Plaid Pantry

Hitting your local Plaid Pantry on a beer run? Better put on a new shirt.

The Beaverton-based convenience-store chain has long had a policy against selling alcohol to "people with dirty and disheveled clothing who may have been sleeping in the street." But to enforce it? After all, making Plaid Pantry clerks judge whether our jeans are clean enough to buy a 40-ouncer seems absurd.

But Ed Johnson, a homeless-rights lawyer in Portland, reports that one of his clients was denied beer at a Gresham Plaid Pantry just two weeks ago.

"What really bugs me is just the spiteful sort of stereotype," Johnson says.

Us, too. So for its leap of sartorial logic, Plaid Pantry earns this week's Rogue dishonors. Even after it turned out, when we sent an intern undercover, that you never know whether the policy is going to be enforced.

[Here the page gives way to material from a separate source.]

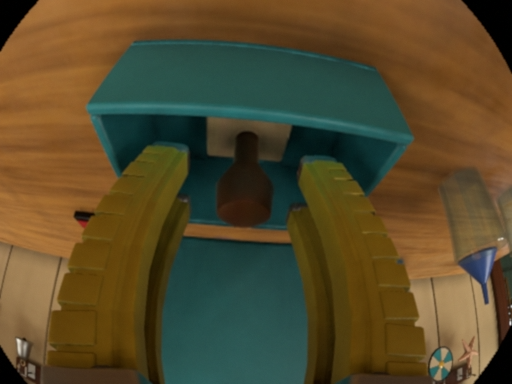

Plaid Pantry's president Chris Girard says he's under pressure from the Oregon Liquor Control Commission, the City of Portland, police and neighborhood groups not to sell to street drinkers. The chain has 100 stores statewide, mainly in Portland.

"Dirty and disheveled—that is our internal language to describe someone who appears to be a transient, homeless, chronic street alcoholic," Girard says. "Most transient, homeless, chronic alcoholic street people are disheveled. I don't mean to be offensive, but I can see that."

But who's to say whether one adult customer's disheveled look means they can't buy beer?

"Just because somebody is homeless or appears homeless doesn't mean they don't have a place where they can drink a beer inside, like [at] a friend's," Johnson says.

When Johnson's homeless client was refused service in Gresham, the man complained to the store clerk. The clerk handed him a one-page policy statement from corporate HQ stating, "It is the strict policy of Plaid Pantry that we do not sell alcohol to homeless street drinkers."

Besides the "dirty and disheveled," it bars sales to customers who "have all of their possessions in a shopping cart."

Girard admits customers might be singled out by mistake. But he stands by the 10-year-old policy, which in its latest update still includes "disheveled" as a sign someone is intoxicated. "We are probably more restrictive than anyone else, but that is our position," he says. "We follow the policy much more aggressively in known problem areas."

The kicker to all this came when we dressed an intern in shabby clothes, dragged him through the dirt, and sent him on a morning beer run throughout Portland last Friday, March 9.

Five Plaid Pantrys sold beer to the intern, who was so dirty and disheveled (see photo) he drew stares even on the streets of Portland. He had no trouble loading up on 24-ounce cans of Olde English 800, Steel Reserve and Schlitz Bull Ice at Plaid Pantries on East Burnside Street, Southeast Grand Avenue, Northeast 16th Avenue and Northwest Glisan Street.

The policy tells clerks to ask for ID from customers who "may be a street drinker." If their address is near the store, they "may not be inclined to drink on the street" and it's OK to make the sale. WW's intern got carded at every store, but with his Washington license showing he was 27 years old, they sold him the beer.

Girard declined to comment on his clerks' performance enforcing the rules. But he doesn't plan to make any changes. At least Plaid Pantry is hiring some clerks who are usually smart enough not to be wasting everybody's time enforcing its Roguish rule.